The approximations still need to be justified, but here is the basic strategy. You begin by multiplying through by $k!$, to get

$$ \begin{eqnarray*}{k!{n\choose k}}{{{n-k\choose 2}\choose N_c}\over{{n\choose 2}\choose N_c}} &=&n^k \prod_{i=0}^{k-1}\left(1-{i\over n}\right) \prod_{j={n-k\choose 2}+1}^{n\choose 2} \left(1-{N_c\over j}\right)\\ &\approx&n^k \prod_{j={n-k\choose 2}+1}^{n\choose 2} \left(1-{N_c\over j}\right).\end{eqnarray*} $$

Taking the logarithm you get $$k\log(n)+\sum_{j={n-k\choose 2}+1}^{n\choose 2} \log\left(1-{N_c\over j}\right) \approx k\log(n)-N_c\sum_{j={n-k\choose 2}+1}^{n\choose 2} {1\over j}. \tag 1$$ Note that $\lim_{n\to\infty}N_c/j=0$. For $0\leq x\leq 1/2$ we have $0\leq -\log(1-x)-x\leq x^2$, so for large $n$ $$ \left|\sum_{j={n-k\choose 2}+1}^{n\choose 2} \log\left(1-{N_c\over j}\right)+ N_c\sum_{j={n-k\choose 2}+1}^{n\choose 2} {1\over j}\right| \leq N_c^2\sum_{j={n-k\choose 2}+1}^{n\choose 2}{1\over j^2} \leq N_c^2{{n\choose 2}-{n-k\choose 2}\over{{n-k\choose 2}^2}}$$ whose right hand side goes to zero as $n\to\infty$. This justifies (1).

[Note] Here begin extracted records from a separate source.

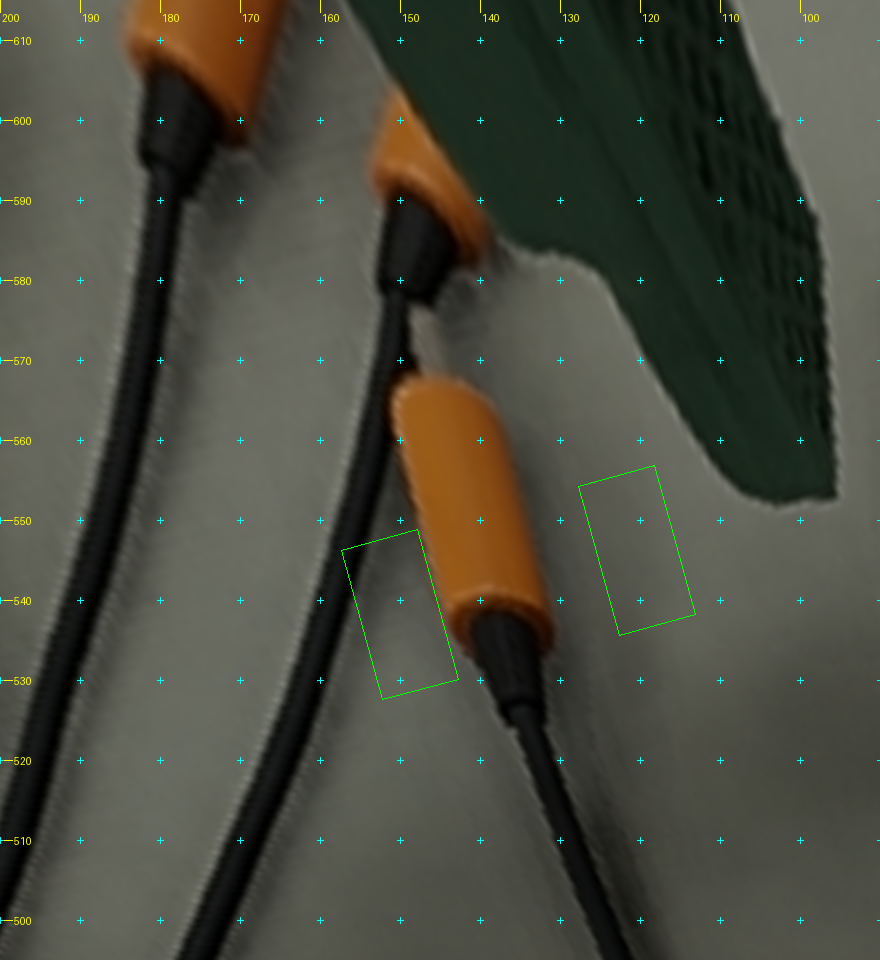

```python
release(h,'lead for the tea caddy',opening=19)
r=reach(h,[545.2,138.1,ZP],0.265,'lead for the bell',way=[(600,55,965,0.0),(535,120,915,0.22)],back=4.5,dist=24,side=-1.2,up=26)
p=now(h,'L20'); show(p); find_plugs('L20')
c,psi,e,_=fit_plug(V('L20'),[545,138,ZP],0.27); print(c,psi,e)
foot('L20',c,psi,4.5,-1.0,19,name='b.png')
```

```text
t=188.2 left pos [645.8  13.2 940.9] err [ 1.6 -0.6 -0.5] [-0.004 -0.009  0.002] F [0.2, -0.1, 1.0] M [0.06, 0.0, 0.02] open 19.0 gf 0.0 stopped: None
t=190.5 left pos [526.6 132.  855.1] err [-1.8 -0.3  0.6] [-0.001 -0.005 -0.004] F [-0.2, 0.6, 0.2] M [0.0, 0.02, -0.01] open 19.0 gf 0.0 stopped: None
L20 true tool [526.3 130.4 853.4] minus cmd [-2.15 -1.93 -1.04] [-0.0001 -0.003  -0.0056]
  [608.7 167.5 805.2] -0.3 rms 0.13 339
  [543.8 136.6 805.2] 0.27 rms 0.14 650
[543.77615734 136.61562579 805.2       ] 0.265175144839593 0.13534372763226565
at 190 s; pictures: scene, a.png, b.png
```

Once you convince yourself that $\sum_{j={n-k\choose 2}+1}^{n\choose 2}{1\over j}\approx 2k/n$, and substitute the expression for $N_c$, the $k\log(n)$ terms on the right hand side of (1) cancel and you are left with $-2ck$. This gives the required result.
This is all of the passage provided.